Abstract

This article attempts to elaborate on the Russian case in the context of debates on postcoloniality. It opens with the case of Slavophiles of the 1830s-40s, which shows that a colonial situation can be identified as an acute epistemological problem regardless of the actual colonial experience. The discussion continues with the case of Eurasians of the 1920s-30s, which illustrates that a colonial situation can be experienced regardless of the actual figure of the colonized, and that a postcolonial theory can espouse deeply conservative scenarios of emancipation and have a hidden restorationist agenda. The next case is the Soviet experiment highlighting that even when the figure of the colonized and oppressed is objectively present, the most powerful political intervention cannot change the structural relationships of domination and control.

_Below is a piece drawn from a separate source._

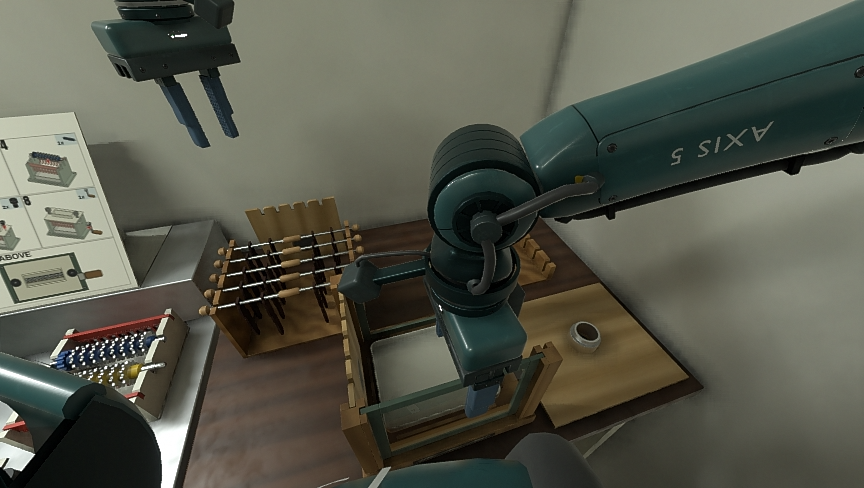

Soviet postcoloniality essentially shows that the colonial situation tends to reproduce itself, only changing hegemonic discourses and identifying different hegemons and subalterns, or their different combinations. Finally, the authors turn to "post-Soviet postcoloniality," which, unlike the South Asian subaltern studies project that aspired to bring back historical agency and subjectivity to the most oppressed categories of the colonized, serves the goal of claiming essentially subaltern status for the nation as a desirable historical position of zero agency and hence zero responsibility. The authors conclude that the colonial situation will continue to reveal itself in "unexpected" and "paradoxical" examples for as long as the preceding "imperial situation" is not "disenchanted" and deconstructed. The last part of the article introduces the concept of "imperial situation." The authors contend that an imperial situation (instead of the essentialized "empire") can emerge (or be identified) not only in empire but also in modern nation-states, which will not turn them into "empires." However, this identification can provide an impetus to a local school of postcolonial analysis and explain its "unexpected" emergence in the absence of any formally recognizable "colonial situation."

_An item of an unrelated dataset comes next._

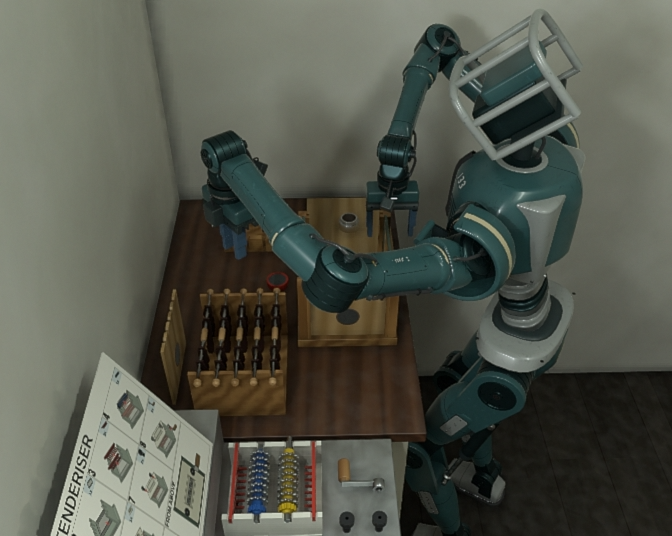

Настоящая статья представляет собой попытку осмыслить российский исторический и современный опыт в контексте дискуссий о постколониальности. Первый раздел, посвященный славянофилам, показывает, что колониальная ситуация может быть осознана как острая эпистемологическая проблема независимо от наличия реального колониального опыта. Во втором разделе речь идет о евразийцах, чей опыт свидетельствует, что колониальная ситуация может "переживаться" независимо от наличия реальной фигуры колонизированного. Рожденная в таких условиях постколониальная теория может предполагать глубоко консервативные сценарии эмансипации и нести в себе скрытую реставрационную программу. Далее авторы обращаются к советскому эксперименту, который демонстрирует, что даже при наличии колонизатора и колонизированного субъекта, радикальная политическая интервенция не способна изменить структурные отношения доминирования и контроля. Советский опыт свидетельствует, что колониальная ситуация стремится к самовоспроизводству, лишь меняя гегемонные дискурсы и выдвигая новых гегемонов и субалтернов или их новые комбинации. Наконец, авторы обращаются к постсоветскому опыту. В отличие от юговосточной субалтерной теории, направленной на возвращение исторической и политической субъектности наиболее угнетенным категориям колонизированных, постсоветская постколониальность характеризуется тем, что нации заявляют о собственной субалтерности ради отказа от исторической субъективности и ответственности за прошлое. Авторы делают вывод, что колониальная ситуация продолжит проявляться в "неожиданных" и "парадоксальных" вариантах, если анализу и деконструкции не подвергнется предшествующая "имперская ситуация". Последний раздел статьи вводит понятие "имперской ситуации". Авторы указывают, что "имперская ситуация" (вместо эссенциализированной "империи") может быть идентифицирована не только в империях, но и в национальных государствах, что не превращает их в империи. Однако это объясняет как возникновение местной школы постколониального анализа, так и ее "неожиданное" возникновение при формальном отсутствии "колониальной ситуации".